As a young fellow, this biogeographic divide enabled an idea to crystallise in my mind. If I could grasp the geological, climatic or floristic affiliations of species, I could always find them. Little Whip Snake? West of the river, on cracking clay soils under exfoliating basalt. Weasel Skink? Rotting leaf litter or timber in damp gullies east of the river. Jacky Dragon? Cassinia and Acacia dominated heathlands on the steeper banks of the Gorge, where protruding mudstone reefs dominate. These were rules, as good as the laws of thermodynamics – learn them, and you have each species pegged.

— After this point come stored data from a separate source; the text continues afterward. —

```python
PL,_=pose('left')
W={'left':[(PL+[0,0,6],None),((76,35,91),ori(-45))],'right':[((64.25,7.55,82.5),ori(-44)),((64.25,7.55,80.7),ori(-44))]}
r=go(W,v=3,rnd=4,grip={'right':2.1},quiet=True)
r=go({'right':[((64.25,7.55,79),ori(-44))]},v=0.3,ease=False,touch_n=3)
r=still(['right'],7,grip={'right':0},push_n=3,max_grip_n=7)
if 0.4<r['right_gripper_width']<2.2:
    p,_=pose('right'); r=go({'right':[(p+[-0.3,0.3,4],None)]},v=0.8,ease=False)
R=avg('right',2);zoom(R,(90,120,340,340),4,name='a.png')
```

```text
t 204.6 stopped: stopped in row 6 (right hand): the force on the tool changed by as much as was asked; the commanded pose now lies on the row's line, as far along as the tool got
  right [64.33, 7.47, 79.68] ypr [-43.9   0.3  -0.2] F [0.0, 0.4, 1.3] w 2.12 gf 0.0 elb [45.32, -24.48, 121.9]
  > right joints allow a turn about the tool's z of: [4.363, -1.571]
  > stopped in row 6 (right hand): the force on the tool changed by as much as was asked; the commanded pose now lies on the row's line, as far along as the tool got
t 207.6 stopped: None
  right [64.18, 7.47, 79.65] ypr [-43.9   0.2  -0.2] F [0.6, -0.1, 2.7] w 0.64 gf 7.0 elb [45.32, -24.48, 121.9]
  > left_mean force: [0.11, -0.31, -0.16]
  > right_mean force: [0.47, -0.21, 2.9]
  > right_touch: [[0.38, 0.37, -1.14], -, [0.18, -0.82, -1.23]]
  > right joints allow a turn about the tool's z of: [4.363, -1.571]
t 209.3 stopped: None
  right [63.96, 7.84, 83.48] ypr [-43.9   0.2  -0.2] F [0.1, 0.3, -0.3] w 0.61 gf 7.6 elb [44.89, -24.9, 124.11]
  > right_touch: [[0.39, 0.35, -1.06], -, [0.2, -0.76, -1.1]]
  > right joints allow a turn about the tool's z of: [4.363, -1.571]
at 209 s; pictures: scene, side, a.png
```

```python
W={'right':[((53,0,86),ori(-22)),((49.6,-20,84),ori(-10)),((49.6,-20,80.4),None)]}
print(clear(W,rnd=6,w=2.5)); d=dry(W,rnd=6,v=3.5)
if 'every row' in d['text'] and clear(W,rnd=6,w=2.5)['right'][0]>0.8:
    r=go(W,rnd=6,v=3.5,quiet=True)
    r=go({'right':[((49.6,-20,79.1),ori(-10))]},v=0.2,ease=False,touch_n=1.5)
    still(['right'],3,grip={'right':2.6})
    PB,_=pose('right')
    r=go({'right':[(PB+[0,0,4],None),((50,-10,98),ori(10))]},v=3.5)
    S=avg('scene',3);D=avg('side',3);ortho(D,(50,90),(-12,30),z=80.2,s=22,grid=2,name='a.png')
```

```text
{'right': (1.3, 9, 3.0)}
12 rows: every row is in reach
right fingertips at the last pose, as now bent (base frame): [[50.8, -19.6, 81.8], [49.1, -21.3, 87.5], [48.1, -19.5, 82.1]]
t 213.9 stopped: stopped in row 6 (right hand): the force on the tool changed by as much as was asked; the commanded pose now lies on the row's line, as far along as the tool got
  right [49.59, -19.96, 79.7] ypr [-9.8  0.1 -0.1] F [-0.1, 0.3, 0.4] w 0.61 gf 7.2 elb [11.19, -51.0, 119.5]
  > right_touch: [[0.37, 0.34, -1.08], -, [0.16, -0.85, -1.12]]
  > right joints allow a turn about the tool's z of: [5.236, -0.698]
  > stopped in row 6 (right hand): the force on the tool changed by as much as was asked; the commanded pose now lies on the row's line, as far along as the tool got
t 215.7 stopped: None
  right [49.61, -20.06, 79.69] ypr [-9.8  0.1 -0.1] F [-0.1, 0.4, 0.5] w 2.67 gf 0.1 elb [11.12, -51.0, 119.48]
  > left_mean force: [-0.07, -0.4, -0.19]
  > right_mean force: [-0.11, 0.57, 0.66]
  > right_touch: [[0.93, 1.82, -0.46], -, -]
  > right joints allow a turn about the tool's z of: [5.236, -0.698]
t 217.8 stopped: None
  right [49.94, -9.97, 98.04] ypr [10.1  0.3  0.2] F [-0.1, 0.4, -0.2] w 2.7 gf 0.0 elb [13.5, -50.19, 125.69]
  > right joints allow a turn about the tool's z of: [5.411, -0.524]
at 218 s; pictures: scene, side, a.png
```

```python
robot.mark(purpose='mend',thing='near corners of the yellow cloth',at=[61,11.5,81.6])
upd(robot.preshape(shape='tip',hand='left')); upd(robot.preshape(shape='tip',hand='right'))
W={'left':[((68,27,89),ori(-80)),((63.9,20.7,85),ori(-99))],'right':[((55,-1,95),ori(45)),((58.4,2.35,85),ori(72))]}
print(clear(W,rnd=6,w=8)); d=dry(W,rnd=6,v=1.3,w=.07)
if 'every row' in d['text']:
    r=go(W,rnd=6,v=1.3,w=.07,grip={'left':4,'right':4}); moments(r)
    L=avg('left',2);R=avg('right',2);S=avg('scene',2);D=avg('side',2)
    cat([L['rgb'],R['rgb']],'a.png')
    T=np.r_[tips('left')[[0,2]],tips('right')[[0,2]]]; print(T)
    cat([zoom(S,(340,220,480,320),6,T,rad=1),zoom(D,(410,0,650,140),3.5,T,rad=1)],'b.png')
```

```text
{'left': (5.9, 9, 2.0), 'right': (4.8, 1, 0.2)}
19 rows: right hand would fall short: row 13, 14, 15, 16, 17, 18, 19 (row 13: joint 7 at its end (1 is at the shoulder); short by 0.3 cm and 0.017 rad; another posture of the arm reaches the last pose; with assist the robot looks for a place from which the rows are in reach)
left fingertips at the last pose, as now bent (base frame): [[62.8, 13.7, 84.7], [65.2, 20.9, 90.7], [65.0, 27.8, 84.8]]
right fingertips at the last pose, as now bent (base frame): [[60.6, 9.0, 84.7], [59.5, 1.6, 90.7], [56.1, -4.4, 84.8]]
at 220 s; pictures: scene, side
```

But what if you don’t? What if these rules can change? What if much of what you have learnt about a species can go out the window in a metaphoric blink of the eye? Welcome to the concept of the ‘dynamic niche’, where biotic shifts can drastically reshape the distribution, habitat affiliations, demography and even evolutionary trajectory of species.

Over recent decades, amphibian ecologists have been confronted with rapid niche shifts of this kind. The driver has been the emergence and spread of the pandemic lineage of chytrid fungus. The headline grabbing impacts of this pathogen have been wholesale extinction events and drastic population declines. But another, more subtle phenomenon has also emerged – changes in the ecology of many frogs, some of which now appear quite irreversible. Our most recent paper, led by Ben Scheele, is an attempt to describe these shifts, to synthesise the patterns therein, and to guide conservation responses for species that appear permanently changed by their interactions with this pathogen.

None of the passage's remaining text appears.